There’s something cathartic about watching pent-up rage, frustration, confusion, longing and separation being danced out on a darkened Antwerp stage in Dries Van Noten’s film for fall 2021. Naming the un-nameable feelings of our times, it plays out in territory close to home, evoking both the Belgian fashion culture of the ’90s which Van Noten belongs to, and the visceral physical intimacy of how we relate to clothes. “I think we’ve passed the stage of pretending,” he said. “We’ve all gone through something really not nice together. There’s kind of a rawness and directness also—it’s real movements, it’s real emotions.”

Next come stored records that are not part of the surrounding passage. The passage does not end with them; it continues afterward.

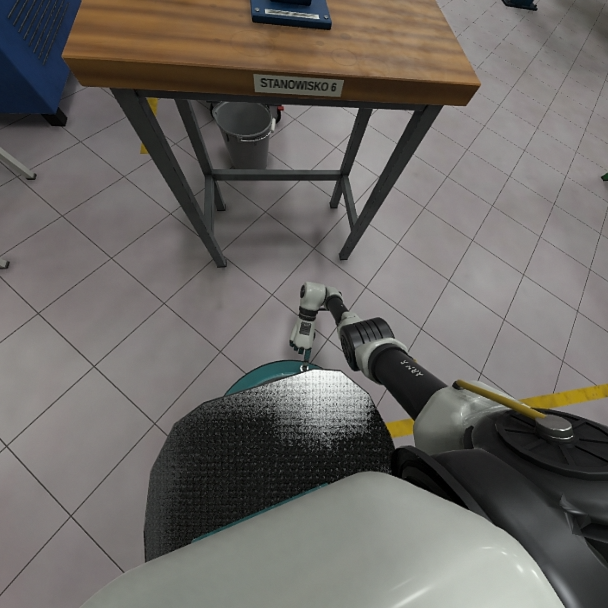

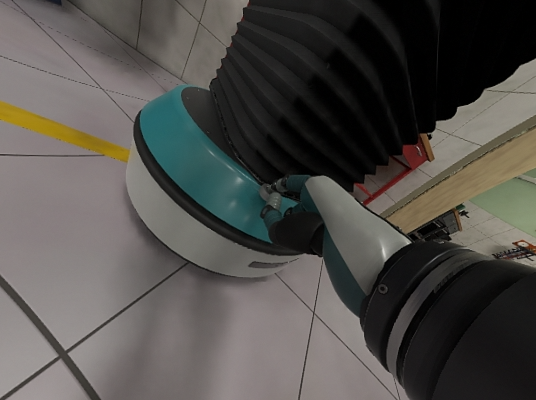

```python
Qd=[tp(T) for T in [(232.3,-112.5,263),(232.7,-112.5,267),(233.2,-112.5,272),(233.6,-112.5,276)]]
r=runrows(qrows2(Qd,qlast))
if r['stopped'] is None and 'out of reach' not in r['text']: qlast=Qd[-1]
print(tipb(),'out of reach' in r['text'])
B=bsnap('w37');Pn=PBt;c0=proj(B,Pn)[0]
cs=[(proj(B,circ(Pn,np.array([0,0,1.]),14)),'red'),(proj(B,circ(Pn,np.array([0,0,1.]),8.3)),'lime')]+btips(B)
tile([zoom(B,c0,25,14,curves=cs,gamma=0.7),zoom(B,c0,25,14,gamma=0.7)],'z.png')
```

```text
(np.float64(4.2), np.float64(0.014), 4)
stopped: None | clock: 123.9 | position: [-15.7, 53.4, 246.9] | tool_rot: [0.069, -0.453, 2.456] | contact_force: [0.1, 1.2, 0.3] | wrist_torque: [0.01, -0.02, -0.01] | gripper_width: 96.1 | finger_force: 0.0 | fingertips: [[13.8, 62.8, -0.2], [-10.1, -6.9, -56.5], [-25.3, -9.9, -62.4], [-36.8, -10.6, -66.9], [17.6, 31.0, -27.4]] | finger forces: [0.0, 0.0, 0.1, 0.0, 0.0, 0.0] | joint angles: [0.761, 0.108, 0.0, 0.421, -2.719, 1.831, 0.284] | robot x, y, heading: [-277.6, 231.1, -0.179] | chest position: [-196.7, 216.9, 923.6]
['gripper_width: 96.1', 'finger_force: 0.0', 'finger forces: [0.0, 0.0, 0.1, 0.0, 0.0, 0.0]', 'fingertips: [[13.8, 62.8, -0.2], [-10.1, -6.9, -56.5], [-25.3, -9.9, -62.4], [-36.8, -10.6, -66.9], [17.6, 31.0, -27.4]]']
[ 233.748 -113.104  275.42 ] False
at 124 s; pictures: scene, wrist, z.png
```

Twelve months and a pandemic have taken Van Noten a very long way from the mentality of wanting to show on a runway. His alternative, under strict COVID conditions, was a major production: a gathering of 47 dancers and models on the stage of the deSingel theater in Antwerp, filmed by the director and photographer Casper Sejersen. Somehow suspended in a liminal space redolent of vaudevillian glamour and an underground Belgian alternative art club, it’s an adult psycho-sexual drama clothed in Van Noten’s glittery marabou-trimmed dresses, dark tailoring and print-splashed volumes.
“It’s rare that I’ve seen so much emotional kind of things which have cropped up in the body,” Van Noten remembers. “Nobody was just saying like, ‘Oh, let's make a pretty move.’ I think one way or another, there was something on stage there [that happened.] You felt that people wanted to say something with their body, even the models, who after five minutes were dancing even better than some dancers. I think Casper really managed to put that into the video—you really feel that kind of intensity that everybody felt and shared in that moment.”
In this strangest of all seasons, several fashion labels have been linking up with people in the performing arts to put the lights on in darkened theaters—Erdem at the Bridge Theatre in London, Valentino at the Piccolo Teatro in Milan, too. For Van Noten, the show-as-dance in his home city also circled back to the relationship he struck up with De Keersmaeker, who emerged as a force in contemporary dance in Brussels at the same time as Van Noten and his fellow designers of the Antwerp Six were on the rise in the late ’90s. Flashes of vermilion and silver, and the slip-dresses in the fall collection, distinctly recall his costumes for De Keersmaeker’s 1998 Rosas company ballet Drumming; the score is Massive Attack’s “Angel” from the same year. That, of course, was a ground-breaking time for the edgy-cool aesthetic that swept from Belgium to challenge the polish of Parisian establishment fashion. Something about it chimes as relevant all over again. “A little bit kind of the wrongness,” as Van Noten put it, “which is also feeling right for this moment.”
What also feels right to him is the prospect of never returning to the old rituals and limitations of sending out collections to walk up and down a runway. In the digital age, the opportunity to show clothes in movement, in different situations, on different kinds of people, and getting at social situations way beyond the narrow conventions of shows has turned out to be far more exciting, he says. “Do we really want to go back at a certain moment to 50 girls in a row who are 16-, 18-years-old, with a perfect size? Anyway, for June and September I don't want to even think about shows. I don’t know if I’m going to feel the need to do a fashion show. If we are going to do them, it’s not going to be in the same way as before. I think this time is over, and nobody has the need to see a circus like that again. I think there’s now a realness and intensity, with the videos and pictures, and the way that everyone is finding their way to express themselves. And I feel quite well with what we’re doing now.”